The demand for declassification prompted a thinly veiled threat from Sen. Tom Cotton (R-AR), who said in response to Wyden: “One of these days there are going to be some consequences, and it may be while I’m the chairman of this committee.”
For his part, Himes has suggested that the 702 program “is not a dragnet” and “not an authority that can be used to surveil Americans.” He also downplayed the potential use of AI analysis. “[The 702 database] does not contain any commercially acquired information, and it does not use artificial intelligence to analyze collected data.”
According to Patrick Eddington, senior fellow in homeland security and civil liberties at the Cato Institute, FISA authorities like the NSA engage in what is known as “upstream collection,” where the government acquires communications data by tapping directly into telecommunications infrastructure. Intelligence agencies also separately acquire commercially available data through downstream collection. Between the two methods, it is perhaps inevitable that Americans’ private communications are swept up in this surveillance dragnet.
Contrary to what Himes has claimed, the 702 program has been used to target Americans, including activists, journalists, government officials, and even exes. What happens when an AI agent is tasked with searching for U.S. person information?
“That’s something that can be done in a matter of seconds,” Eddington told the Prospect. “AI could provide a massive shortcut to be able to take a look at lots of people in a much [shorter] period of time.”
What’s more, if the data itself contains system errors, “that’s going to get carried all the way through to the end,” he said, “and of course, we’ve already seen this with some other surveillance programs.”
Eddington pointed to the U.S. Terrorist Watchlist, which is managed by the FBI’s Terrorist Screening Center and has been criticized for identifying hundreds of thousands of people, including American citizens, as terrorism suspects based on broad, often opaque standards.
Congress is still trying to solve a problem that National Security Agency (NSA) whistleblower Edward Snowden revealed more than a decade ago: warrantless searches. “As is so often the case with Congress and technology issues, Congress is lagging behind in its response to [AI],” Eddington said.
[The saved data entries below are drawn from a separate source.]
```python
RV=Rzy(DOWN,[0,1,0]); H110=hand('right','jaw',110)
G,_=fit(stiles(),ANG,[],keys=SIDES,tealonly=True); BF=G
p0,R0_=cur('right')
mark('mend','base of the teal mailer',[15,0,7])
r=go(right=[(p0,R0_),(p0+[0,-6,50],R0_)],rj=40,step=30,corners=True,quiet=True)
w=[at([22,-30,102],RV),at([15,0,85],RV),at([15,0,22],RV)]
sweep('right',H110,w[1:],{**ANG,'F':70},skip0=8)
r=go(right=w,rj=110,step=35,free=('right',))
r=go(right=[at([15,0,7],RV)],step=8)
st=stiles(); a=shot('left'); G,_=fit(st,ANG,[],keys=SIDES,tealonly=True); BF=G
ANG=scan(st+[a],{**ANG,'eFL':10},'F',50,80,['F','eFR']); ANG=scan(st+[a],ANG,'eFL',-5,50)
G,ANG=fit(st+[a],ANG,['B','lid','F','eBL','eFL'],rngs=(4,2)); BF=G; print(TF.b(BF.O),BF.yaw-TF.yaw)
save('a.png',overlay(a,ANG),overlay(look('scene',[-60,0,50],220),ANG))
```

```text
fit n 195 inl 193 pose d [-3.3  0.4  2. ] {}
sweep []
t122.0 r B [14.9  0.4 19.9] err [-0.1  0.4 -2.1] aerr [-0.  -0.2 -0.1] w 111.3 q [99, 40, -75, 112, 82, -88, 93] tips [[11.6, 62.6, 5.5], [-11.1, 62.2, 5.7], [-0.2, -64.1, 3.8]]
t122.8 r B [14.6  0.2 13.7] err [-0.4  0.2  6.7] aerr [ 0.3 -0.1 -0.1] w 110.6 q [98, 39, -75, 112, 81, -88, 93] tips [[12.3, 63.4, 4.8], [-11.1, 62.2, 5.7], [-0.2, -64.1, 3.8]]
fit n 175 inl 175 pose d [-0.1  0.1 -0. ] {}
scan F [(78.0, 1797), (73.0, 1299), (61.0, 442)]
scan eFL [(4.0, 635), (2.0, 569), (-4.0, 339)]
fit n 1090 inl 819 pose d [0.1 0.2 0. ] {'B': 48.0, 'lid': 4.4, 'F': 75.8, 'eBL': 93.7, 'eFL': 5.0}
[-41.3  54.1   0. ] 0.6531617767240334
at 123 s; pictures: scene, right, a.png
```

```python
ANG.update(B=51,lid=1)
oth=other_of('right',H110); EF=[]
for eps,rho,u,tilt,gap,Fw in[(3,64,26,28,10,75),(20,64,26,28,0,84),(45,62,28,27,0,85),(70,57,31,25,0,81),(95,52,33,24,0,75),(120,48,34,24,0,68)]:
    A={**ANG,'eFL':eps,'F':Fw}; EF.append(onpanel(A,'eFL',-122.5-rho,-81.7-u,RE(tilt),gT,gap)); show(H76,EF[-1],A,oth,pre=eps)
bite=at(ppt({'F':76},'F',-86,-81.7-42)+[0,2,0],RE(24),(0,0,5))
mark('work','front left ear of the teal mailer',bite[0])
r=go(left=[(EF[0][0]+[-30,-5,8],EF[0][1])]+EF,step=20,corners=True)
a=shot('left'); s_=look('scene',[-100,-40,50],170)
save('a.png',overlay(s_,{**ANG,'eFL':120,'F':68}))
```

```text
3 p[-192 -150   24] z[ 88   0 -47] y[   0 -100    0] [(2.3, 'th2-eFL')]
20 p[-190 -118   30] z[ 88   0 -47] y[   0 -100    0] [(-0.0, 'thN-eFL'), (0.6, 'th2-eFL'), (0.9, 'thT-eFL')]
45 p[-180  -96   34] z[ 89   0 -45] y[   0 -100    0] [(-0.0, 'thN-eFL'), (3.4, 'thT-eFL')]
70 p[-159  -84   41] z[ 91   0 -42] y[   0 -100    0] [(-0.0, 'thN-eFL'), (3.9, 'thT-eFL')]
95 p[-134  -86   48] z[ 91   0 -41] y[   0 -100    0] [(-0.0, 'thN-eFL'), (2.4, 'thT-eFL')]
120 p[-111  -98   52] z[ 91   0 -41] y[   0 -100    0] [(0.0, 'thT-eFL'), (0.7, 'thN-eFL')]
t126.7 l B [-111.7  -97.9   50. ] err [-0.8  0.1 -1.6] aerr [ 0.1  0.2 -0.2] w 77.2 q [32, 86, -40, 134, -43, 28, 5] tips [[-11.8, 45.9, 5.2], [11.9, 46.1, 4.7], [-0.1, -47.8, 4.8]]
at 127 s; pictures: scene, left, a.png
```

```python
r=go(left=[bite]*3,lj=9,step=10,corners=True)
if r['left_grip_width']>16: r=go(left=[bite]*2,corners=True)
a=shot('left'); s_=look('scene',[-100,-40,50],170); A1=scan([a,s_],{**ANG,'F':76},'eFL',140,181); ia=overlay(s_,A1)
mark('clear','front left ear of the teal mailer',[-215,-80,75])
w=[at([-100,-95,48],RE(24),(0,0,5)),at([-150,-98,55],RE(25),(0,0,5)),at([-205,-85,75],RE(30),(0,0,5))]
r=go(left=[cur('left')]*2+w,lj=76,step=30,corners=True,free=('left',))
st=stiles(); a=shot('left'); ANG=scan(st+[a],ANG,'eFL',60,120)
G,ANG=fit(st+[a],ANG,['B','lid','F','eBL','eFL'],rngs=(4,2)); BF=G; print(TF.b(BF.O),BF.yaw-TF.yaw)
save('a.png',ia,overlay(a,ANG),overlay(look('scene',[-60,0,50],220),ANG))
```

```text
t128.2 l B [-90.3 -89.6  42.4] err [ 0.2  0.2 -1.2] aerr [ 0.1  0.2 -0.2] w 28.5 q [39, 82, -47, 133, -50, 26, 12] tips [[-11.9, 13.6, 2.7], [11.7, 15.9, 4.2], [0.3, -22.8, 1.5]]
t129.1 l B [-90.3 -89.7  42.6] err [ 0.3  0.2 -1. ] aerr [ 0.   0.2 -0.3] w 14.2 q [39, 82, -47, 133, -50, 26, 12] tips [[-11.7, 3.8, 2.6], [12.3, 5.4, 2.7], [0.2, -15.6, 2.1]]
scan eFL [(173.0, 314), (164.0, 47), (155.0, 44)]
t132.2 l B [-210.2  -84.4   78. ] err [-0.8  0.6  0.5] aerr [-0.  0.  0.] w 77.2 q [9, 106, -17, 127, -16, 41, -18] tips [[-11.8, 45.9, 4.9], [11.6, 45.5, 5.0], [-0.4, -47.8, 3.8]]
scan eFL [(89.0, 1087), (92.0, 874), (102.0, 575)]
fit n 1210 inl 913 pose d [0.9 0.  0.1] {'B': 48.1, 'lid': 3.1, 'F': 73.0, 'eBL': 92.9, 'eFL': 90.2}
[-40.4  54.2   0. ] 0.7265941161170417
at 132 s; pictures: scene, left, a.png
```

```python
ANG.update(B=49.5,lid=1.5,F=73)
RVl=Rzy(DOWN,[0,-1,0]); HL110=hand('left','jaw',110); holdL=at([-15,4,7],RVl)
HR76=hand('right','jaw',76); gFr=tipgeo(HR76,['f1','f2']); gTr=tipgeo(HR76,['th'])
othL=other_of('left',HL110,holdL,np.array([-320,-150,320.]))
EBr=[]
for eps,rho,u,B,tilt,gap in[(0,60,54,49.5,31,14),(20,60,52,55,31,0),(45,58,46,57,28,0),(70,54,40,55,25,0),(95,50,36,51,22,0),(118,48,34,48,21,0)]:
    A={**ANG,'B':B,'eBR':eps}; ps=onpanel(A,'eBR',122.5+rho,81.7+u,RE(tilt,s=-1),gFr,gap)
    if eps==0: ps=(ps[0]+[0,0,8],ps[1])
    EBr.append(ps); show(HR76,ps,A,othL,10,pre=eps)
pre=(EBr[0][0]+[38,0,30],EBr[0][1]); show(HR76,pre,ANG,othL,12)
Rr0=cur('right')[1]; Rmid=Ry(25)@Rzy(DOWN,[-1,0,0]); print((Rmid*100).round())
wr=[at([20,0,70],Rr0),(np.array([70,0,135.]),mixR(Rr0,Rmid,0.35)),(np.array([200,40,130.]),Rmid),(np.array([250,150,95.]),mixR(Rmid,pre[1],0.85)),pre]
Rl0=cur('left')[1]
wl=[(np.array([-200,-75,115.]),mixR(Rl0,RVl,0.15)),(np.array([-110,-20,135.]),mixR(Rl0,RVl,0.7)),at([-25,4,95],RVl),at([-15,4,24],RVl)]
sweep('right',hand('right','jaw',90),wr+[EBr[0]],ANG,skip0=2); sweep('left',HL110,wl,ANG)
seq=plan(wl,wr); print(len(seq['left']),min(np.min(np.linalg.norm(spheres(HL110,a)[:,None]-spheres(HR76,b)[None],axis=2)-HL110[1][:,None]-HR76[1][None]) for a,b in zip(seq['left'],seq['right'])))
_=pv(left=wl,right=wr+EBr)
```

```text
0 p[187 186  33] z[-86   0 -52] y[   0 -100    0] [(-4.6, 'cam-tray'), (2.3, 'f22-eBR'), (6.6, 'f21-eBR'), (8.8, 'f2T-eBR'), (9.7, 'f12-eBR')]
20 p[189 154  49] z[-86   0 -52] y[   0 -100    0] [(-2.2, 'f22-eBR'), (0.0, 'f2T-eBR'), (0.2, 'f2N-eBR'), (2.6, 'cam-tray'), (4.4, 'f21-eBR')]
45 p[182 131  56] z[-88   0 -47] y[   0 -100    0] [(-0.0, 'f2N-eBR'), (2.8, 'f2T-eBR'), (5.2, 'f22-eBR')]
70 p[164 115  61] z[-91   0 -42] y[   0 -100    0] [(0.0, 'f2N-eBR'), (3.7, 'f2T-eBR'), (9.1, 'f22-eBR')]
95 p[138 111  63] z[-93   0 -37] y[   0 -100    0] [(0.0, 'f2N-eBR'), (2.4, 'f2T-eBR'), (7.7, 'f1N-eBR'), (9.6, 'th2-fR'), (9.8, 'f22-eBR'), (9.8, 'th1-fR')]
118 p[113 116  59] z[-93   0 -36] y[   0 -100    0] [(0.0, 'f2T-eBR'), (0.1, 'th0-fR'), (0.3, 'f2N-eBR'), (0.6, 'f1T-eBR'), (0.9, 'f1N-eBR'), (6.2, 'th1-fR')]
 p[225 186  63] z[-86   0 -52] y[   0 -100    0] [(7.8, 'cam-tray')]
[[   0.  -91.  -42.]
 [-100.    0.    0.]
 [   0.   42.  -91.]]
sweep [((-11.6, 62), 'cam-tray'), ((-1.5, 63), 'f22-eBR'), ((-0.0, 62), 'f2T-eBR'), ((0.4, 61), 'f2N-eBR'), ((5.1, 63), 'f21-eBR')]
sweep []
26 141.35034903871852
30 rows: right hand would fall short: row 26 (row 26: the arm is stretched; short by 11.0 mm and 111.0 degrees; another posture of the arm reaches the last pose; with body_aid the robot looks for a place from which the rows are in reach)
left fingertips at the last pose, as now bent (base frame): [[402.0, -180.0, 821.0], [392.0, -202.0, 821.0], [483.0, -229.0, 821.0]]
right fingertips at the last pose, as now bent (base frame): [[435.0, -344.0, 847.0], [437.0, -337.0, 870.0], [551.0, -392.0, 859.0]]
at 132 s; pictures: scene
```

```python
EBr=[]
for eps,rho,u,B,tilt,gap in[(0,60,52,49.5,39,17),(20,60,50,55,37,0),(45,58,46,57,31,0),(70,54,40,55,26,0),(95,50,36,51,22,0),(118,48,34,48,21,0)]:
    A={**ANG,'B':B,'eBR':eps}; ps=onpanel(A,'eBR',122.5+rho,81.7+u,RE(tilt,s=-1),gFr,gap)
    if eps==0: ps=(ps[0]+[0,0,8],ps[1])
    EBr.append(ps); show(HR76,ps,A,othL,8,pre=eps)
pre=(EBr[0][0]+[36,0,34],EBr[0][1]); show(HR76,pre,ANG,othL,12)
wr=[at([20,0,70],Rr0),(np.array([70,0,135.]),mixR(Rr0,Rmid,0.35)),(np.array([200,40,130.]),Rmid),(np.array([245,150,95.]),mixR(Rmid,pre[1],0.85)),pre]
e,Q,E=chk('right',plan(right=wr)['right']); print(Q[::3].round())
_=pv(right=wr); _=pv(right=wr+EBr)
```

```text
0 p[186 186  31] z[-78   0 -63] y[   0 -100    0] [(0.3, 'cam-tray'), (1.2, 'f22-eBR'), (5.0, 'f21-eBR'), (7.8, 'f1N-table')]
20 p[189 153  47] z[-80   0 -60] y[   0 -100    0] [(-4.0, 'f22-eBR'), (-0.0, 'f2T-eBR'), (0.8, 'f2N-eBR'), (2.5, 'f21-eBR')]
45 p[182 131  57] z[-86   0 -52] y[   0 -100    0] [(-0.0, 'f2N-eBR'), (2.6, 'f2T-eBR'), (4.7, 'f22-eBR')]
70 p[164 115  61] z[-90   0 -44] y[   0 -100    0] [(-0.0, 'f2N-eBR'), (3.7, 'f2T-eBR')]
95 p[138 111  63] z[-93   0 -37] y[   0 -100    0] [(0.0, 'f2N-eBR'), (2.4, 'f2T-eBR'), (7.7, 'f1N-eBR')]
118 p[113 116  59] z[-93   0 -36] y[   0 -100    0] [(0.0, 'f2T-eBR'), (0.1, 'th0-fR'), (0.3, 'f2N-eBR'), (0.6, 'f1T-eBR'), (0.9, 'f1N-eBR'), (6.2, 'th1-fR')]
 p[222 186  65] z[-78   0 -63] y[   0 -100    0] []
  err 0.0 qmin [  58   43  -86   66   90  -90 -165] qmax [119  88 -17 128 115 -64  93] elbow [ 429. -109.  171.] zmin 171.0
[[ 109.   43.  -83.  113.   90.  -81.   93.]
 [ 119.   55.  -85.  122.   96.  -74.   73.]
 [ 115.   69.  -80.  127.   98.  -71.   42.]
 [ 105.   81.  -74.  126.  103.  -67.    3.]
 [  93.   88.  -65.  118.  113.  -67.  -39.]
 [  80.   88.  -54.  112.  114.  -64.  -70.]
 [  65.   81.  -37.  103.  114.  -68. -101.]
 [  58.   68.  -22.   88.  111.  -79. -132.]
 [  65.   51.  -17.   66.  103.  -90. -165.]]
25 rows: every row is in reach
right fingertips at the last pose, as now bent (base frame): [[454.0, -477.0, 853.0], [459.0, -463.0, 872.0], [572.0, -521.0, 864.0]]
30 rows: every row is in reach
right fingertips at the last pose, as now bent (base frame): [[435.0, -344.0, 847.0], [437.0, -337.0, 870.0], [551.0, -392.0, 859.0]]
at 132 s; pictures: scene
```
For Wyden, it’s past time to implement warrant requirements, and Congress must rise to the occasion and rein in AI-driven surveillance before it’s too late.
As NBC News reported, Wyden sent a letter to the nation’s top AI companies late last month asking whether they would consent to the federal government using their technology to surveil Americans. Anthropic responded that the company’s usage policy prohibits users from engaging in “unauthorized surveillance or tracking of individuals,” but noted that the company had granted an exception to “a small number of national-security customers, permitting the use of our models for foreign intelligence analysis in accordance with applicable law.” Anthropic acknowledged that foreign intelligence information may include “incidentally collected U.S.-person information.”
Both Anthropic and Google emphasized the need to safeguard individuals’ privacy and constitutional rights. OpenAI and xAI, owned by Elon Musk, did not respond to Wyden’s letter at all.
Wyden’s Government Surveillance Reform Act would prevent warrantless backdoor searches of U.S. citizen communications, and stop intelligence agencies from purchasing commercially available data without a warrant. The bipartisan legislation would also establish guardrails around AI in government surveillance by requiring intelligence agencies to obtain a warrant before accessing Americans’ location information, web browsing data, and related records.
“AI has everything to do with how we think about surveillance in this country,” said Donald Bell, policy counsel at the Project on Government Oversight (POGO). “Now is definitely the time for Congress to be thinking about how artificial intelligence can be abused, and what protections need to be put in place right now to ensure … protections for Americans.”